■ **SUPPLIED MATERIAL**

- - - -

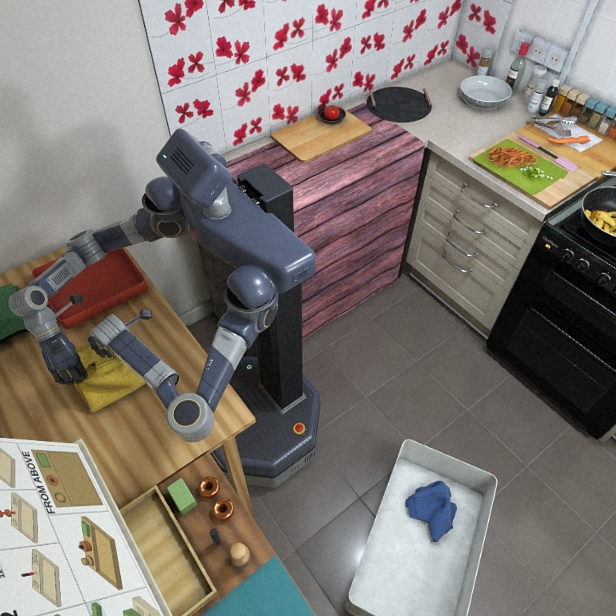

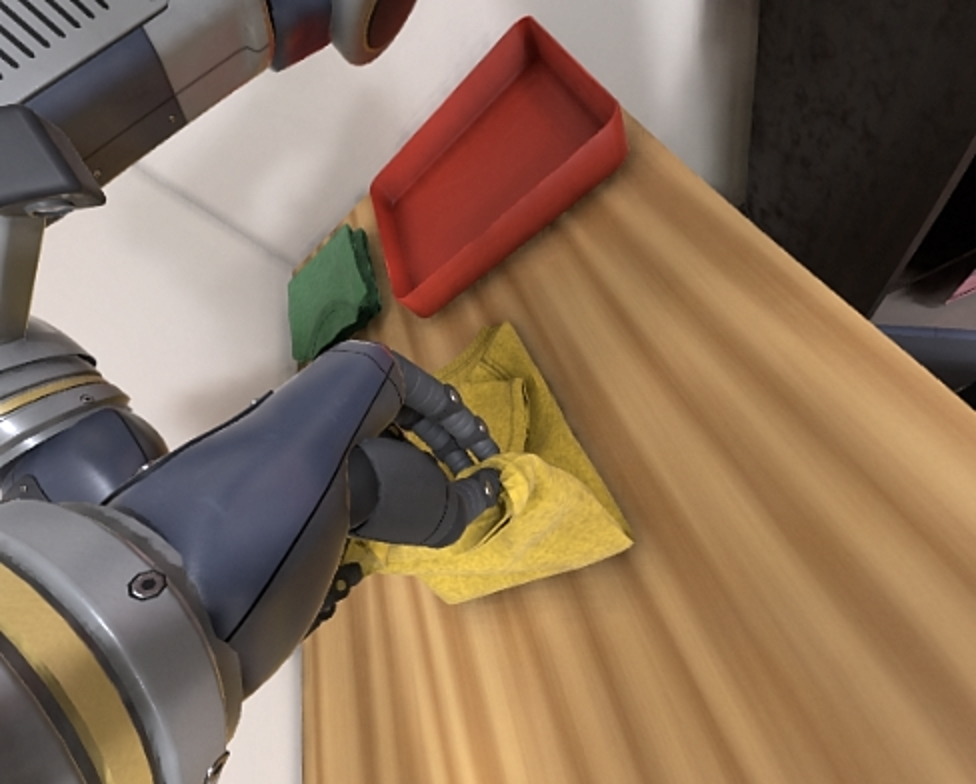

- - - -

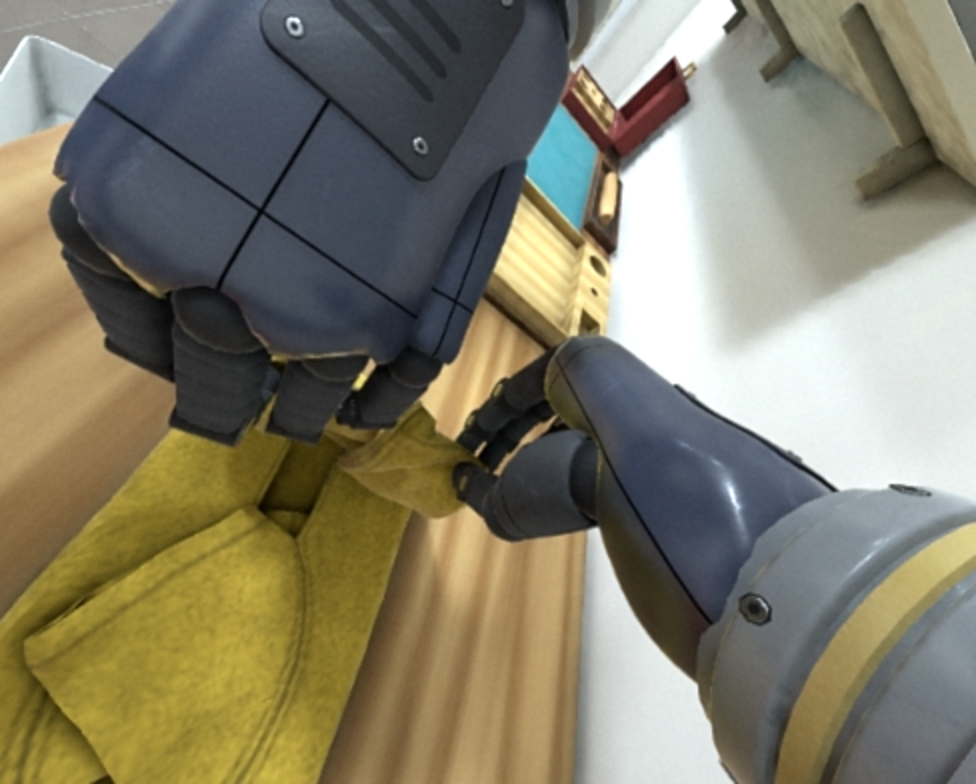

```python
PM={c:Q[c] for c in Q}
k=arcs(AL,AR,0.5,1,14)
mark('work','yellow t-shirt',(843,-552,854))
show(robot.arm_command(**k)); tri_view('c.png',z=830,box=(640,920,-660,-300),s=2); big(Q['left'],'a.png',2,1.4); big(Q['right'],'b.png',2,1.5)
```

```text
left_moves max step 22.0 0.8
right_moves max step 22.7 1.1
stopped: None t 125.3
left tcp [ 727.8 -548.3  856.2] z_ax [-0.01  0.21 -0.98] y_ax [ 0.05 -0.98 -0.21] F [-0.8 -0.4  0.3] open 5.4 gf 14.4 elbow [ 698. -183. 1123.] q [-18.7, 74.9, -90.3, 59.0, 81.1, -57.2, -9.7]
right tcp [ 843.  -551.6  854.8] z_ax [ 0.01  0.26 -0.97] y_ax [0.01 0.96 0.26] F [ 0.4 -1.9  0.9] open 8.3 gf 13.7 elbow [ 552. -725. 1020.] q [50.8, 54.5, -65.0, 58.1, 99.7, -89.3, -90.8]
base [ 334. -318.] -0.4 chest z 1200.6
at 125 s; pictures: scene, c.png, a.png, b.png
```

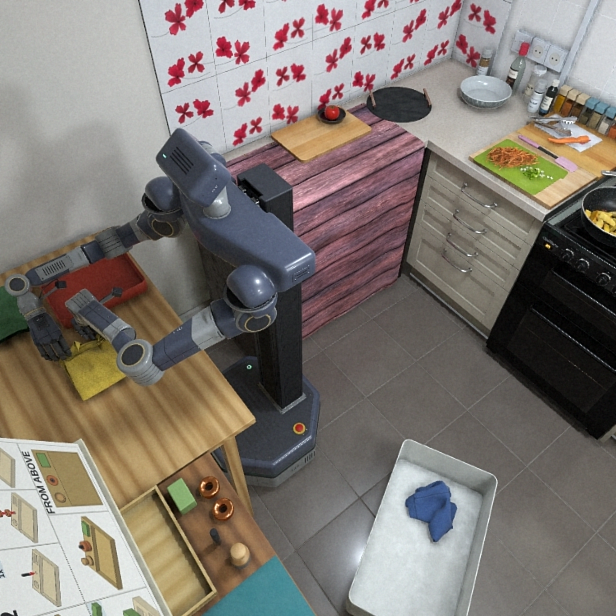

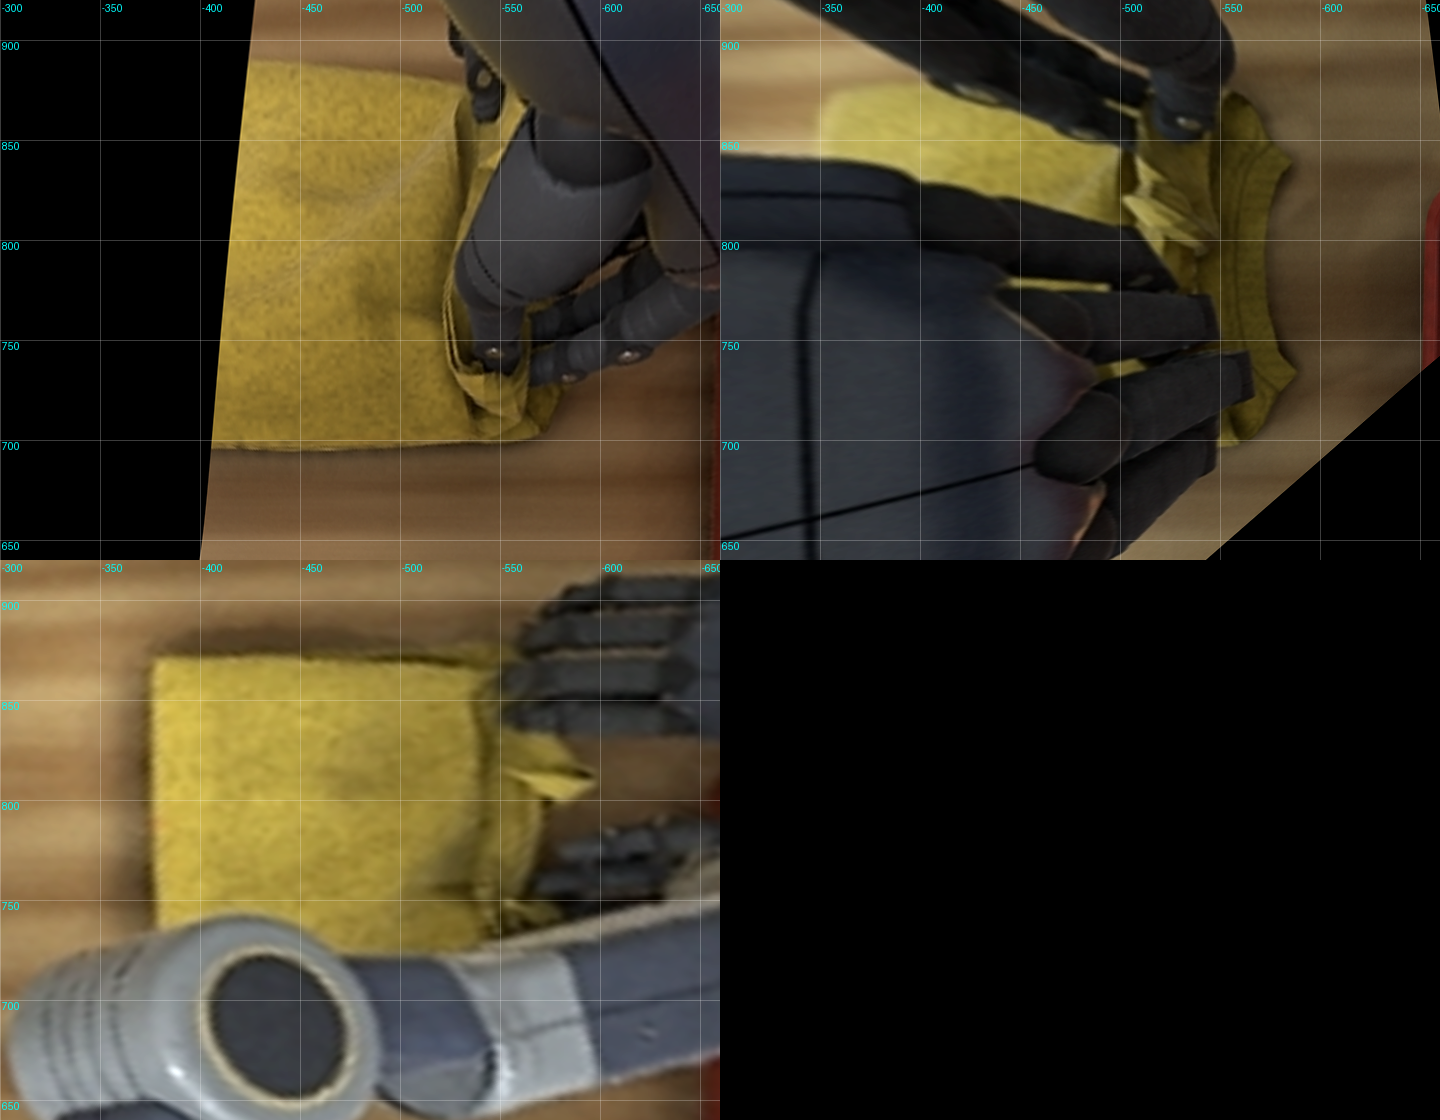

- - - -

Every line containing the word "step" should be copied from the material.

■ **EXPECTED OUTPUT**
left_moves max step 22.0 0.8
right_moves max step 22.7 1.1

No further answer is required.